Artificial intelligence (AI) and machine learning (machine learning or ML) are terms that are often used interchangeably, but they have fundamental differences. Let's give a general description of each concept and how they are related.
artificial intelligence (AI)
AI is a broad field that focuses on creating systems capable of performing tasks that, when performed by a person, require intelligence. This can include things like logical reasoning, planning, pattern recognition, language comprehension, and visual perception.
AI can be classified into two main types:
- Weak (or narrow) AI. Systems that are designed and trained for a specific task. They have no consciousness or general understanding.
- Strong (or general) AI. Systems with generalized intelligence that can understand, learn and apply knowledge in different domains, just like a person.
Machine learning (machine learning, ML)
ML is a subfield of AI focused on developing algorithms that allow systems to learn from data and improve their performance over time. Instead of programming specific rules, ML models “learn” by detecting patterns and making generalizations based on data.
There are different approaches within ML; among others:
- Supervised learning. The model is trained on labeled data so that it learns to predict labels or results.

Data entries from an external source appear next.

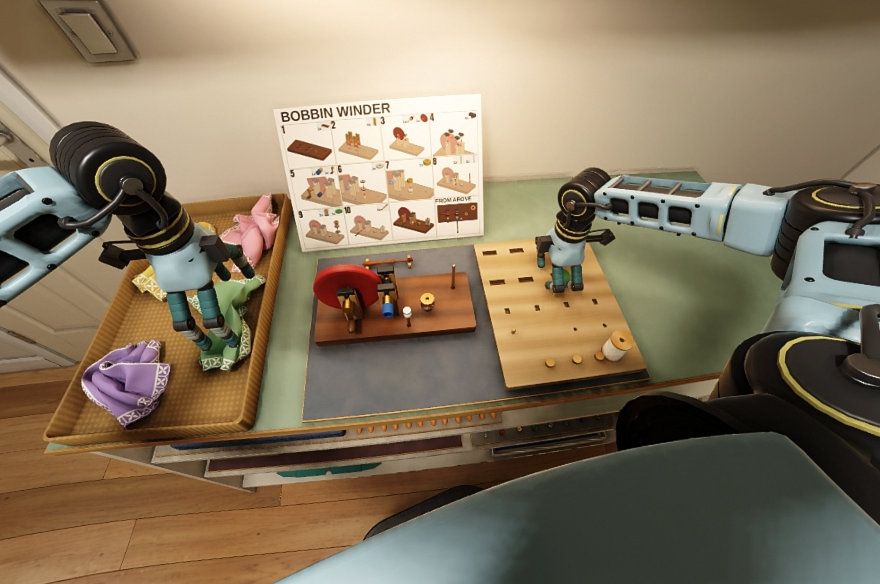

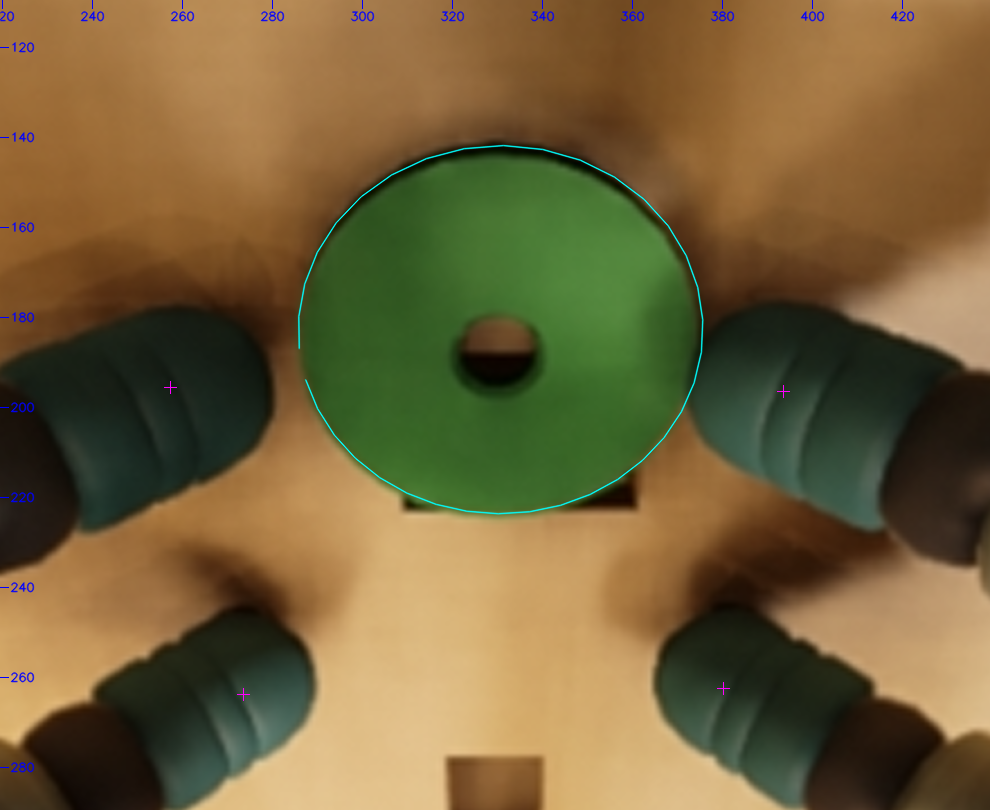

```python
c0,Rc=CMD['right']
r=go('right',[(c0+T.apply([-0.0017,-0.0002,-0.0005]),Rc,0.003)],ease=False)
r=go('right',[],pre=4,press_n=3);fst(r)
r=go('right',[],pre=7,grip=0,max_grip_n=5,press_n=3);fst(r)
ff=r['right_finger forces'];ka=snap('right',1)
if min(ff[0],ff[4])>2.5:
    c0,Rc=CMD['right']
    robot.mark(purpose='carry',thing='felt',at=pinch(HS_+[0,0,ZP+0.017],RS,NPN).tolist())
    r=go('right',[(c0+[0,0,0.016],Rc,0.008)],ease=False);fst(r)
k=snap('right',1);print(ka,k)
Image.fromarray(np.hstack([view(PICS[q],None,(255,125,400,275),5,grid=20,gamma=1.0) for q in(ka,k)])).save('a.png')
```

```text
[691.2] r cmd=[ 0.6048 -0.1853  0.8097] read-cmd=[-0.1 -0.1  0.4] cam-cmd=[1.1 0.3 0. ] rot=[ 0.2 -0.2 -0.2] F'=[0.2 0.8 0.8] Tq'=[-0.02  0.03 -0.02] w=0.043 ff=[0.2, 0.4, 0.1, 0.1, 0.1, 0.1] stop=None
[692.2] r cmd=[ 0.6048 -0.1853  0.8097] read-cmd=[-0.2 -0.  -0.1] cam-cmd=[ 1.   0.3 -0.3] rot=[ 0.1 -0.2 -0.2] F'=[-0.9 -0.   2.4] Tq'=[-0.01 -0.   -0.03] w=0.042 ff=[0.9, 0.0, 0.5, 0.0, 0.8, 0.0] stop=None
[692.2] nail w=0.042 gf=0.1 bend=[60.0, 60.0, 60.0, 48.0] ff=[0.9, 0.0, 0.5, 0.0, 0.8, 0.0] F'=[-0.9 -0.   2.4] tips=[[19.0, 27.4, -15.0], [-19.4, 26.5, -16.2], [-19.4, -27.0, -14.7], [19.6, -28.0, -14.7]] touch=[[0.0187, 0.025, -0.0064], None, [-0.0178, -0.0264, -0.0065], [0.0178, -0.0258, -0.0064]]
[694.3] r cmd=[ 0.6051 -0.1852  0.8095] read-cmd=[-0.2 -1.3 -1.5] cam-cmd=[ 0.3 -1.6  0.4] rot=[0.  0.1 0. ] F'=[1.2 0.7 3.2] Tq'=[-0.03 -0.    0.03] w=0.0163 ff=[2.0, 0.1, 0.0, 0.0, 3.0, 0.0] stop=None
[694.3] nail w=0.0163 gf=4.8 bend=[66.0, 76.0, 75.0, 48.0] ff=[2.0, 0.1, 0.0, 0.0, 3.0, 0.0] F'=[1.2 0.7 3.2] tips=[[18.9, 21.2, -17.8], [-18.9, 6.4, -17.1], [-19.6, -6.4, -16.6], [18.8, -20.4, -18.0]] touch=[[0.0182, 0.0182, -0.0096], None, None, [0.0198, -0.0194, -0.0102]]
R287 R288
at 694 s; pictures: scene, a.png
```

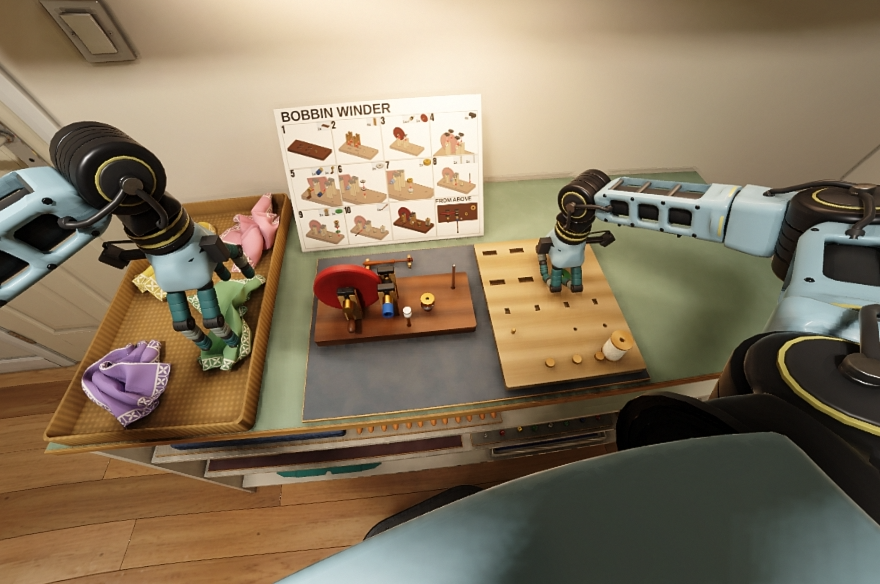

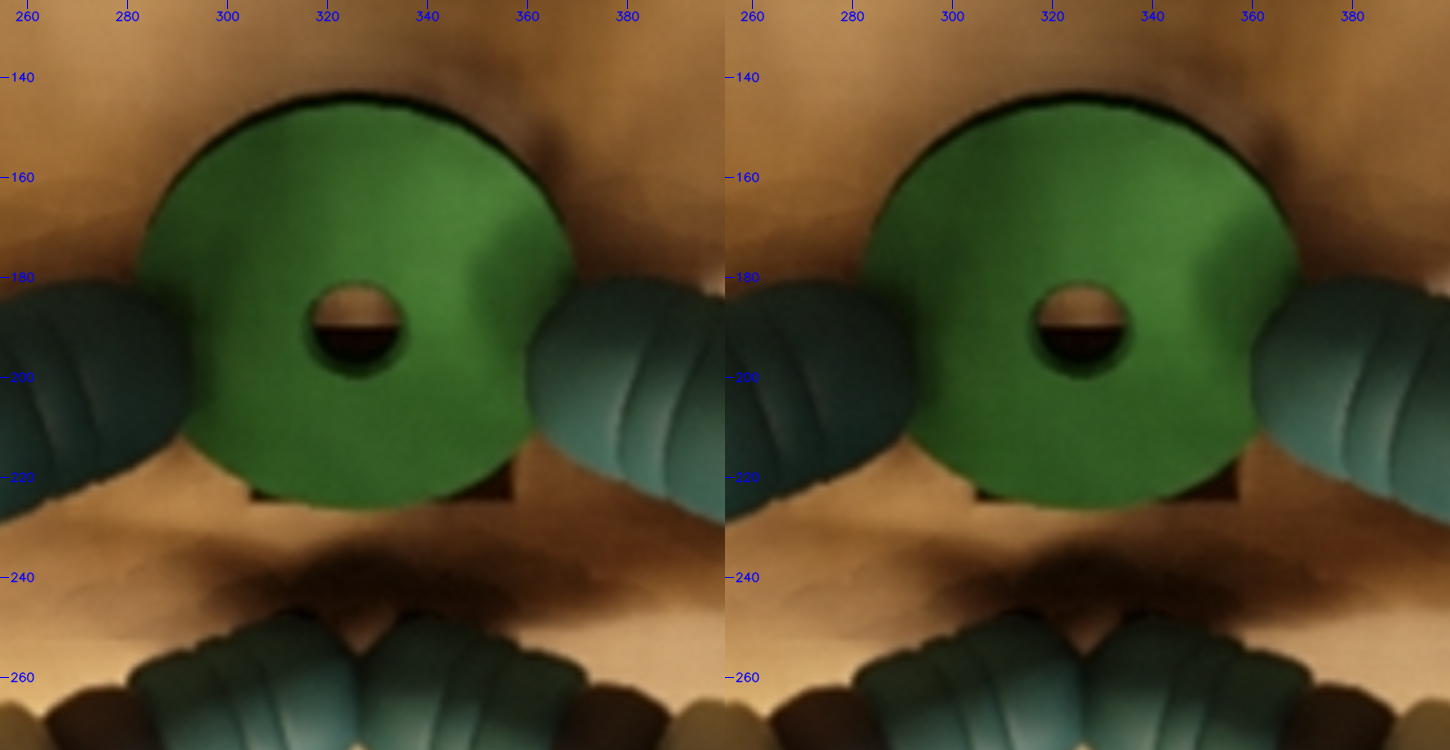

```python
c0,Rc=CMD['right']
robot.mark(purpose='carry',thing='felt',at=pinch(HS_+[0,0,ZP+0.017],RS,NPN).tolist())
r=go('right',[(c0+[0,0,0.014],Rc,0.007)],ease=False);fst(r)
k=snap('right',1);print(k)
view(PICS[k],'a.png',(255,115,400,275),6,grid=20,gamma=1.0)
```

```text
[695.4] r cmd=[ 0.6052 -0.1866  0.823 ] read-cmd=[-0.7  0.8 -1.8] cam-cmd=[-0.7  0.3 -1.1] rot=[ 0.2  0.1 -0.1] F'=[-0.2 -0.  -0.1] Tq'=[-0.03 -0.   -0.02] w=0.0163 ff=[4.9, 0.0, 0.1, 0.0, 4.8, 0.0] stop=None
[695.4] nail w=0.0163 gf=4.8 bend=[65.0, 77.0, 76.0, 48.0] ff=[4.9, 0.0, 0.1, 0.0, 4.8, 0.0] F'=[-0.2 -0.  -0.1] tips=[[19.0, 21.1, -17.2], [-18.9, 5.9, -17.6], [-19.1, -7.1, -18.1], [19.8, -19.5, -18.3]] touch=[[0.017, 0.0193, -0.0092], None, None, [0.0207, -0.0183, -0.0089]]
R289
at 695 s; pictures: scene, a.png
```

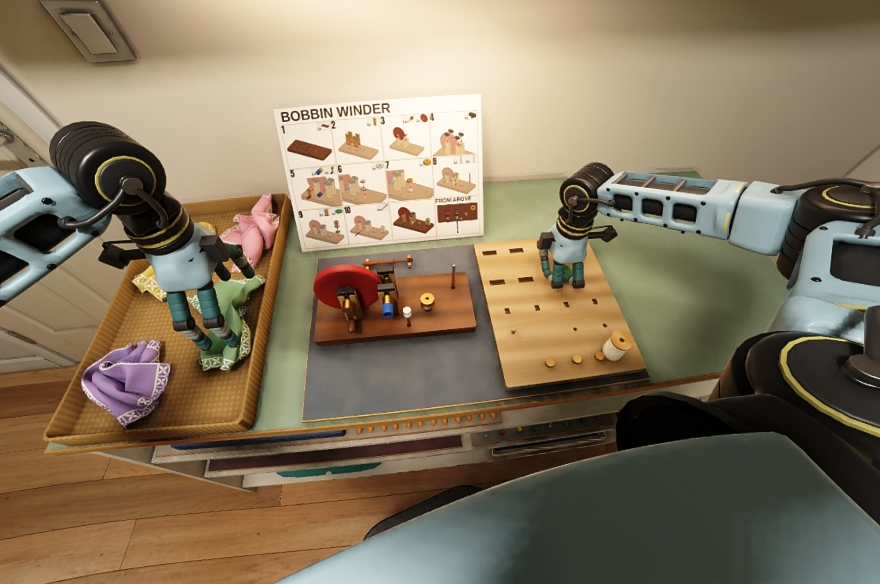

- Unsupervised learning. The model looks for patterns in unlabeled data, such as clustering or dimensionality reduction.
- Reinforcement learning. The model learns by making decisions and receiving feedback in the form of rewards or punishments.
- Scope. AI is a broader term that includes any simulation of human intelligence, while ML is specific to the use of data and algorithms to learn and make predictions or decisions.
- Methods. AI can use a variety of methods, including but not limited to ML. ML always involves learning from data.
- Programming vs. learning. Traditional AI can rely on specific rule programming, while ML relies on the ability to learn and adapt from data.
In short, ML is a technique within AI that focuses on learning from data. All ML applications are forms of AI, but not all AI uses ML. The choice between using more traditional AI or ML methods depends on the specific task, the data available, and the goals of the system.